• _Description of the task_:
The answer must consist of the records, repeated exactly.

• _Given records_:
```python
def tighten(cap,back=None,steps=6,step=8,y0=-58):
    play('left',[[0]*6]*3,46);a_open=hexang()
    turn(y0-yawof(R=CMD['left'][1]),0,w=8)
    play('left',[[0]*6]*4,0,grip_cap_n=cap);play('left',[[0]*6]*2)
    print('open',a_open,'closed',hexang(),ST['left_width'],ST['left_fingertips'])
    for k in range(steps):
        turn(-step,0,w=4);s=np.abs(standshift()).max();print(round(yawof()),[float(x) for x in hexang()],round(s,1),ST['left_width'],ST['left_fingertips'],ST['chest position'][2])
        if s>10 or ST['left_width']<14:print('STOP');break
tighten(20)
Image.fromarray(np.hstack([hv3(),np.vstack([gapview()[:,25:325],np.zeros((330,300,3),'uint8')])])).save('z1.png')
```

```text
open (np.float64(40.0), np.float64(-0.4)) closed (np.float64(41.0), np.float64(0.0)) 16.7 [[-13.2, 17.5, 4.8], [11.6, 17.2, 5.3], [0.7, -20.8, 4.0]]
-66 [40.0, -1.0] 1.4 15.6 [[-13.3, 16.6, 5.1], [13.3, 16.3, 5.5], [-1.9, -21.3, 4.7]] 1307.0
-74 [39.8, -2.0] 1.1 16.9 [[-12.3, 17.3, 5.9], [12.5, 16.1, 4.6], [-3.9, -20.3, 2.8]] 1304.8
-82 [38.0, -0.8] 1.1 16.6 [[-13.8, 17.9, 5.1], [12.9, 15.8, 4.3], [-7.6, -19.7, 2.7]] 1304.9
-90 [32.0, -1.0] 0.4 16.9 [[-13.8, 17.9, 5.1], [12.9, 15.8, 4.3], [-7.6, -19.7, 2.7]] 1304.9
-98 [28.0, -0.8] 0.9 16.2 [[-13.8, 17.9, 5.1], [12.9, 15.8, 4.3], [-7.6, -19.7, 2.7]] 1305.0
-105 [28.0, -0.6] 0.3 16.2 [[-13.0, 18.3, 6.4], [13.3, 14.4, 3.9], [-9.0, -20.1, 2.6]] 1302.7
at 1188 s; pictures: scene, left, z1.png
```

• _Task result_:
```python
def tighten(cap,back=None,steps=6,step=8,y0=-58):
    play('left',[[0]*6]*3,46);a_open=hexang()
    turn(y0-yawof(R=CMD['left'][1]),0,w=8)
    play('left',[[0]*6]*4,0,grip_cap_n=cap);play('left',[[0]*6]*2)
    print('open',a_open,'closed',hexang(),ST['left_width'],ST['left_fingertips'])
    for k in range(steps):
        turn(-step,0,w=4);s=np.abs(standshift()).max();print(round(yawof()),[float(x) for x in hexang()],round(s,1),ST['left_width'],ST['left_fingertips'],ST['chest position'][2])
        if s>10 or ST['left_width']<14:print('STOP');break
tighten(20)
Image.fromarray(np.hstack([hv3(),np.vstack([gapview()[:,25:325],np.zeros((330,300,3),'uint8')])])).save('z1.png')
```

```text
open (np.float64(40.0), np.float64(-0.4)) closed (np.float64(41.0), np.float64(0.0)) 16.7 [[-13.2, 17.5, 4.8], [11.6, 17.2, 5.3], [0.7, -20.8, 4.0]]
-66 [40.0, -1.0] 1.4 15.6 [[-13.3, 16.6, 5.1], [13.3, 16.3, 5.5], [-1.9, -21.3, 4.7]] 1307.0
-74 [39.8, -2.0] 1.1 16.9 [[-12.3, 17.3, 5.9], [12.5, 16.1, 4.6], [-3.9, -20.3, 2.8]] 1304.8
-82 [38.0, -0.8] 1.1 16.6 [[-13.8, 17.9, 5.1], [12.9, 15.8, 4.3], [-7.6, -19.7, 2.7]] 1304.9
-90 [32.0, -1.0] 0.4 16.9 [[-13.8, 17.9, 5.1], [12.9, 15.8, 4.3], [-7.6, -19.7, 2.7]] 1304.9
-98 [28.0, -0.8] 0.9 16.2 [[-13.8, 17.9, 5.1], [12.9, 15.8, 4.3], [-7.6, -19.7, 2.7]] 1305.0
-105 [28.0, -0.6] 0.3 16.2 [[-13.0, 18.3, 6.4], [13.3, 14.4, 3.9], [-9.0, -20.1, 2.6]] 1302.7
at 1188 s; pictures: scene, left, z1.png
```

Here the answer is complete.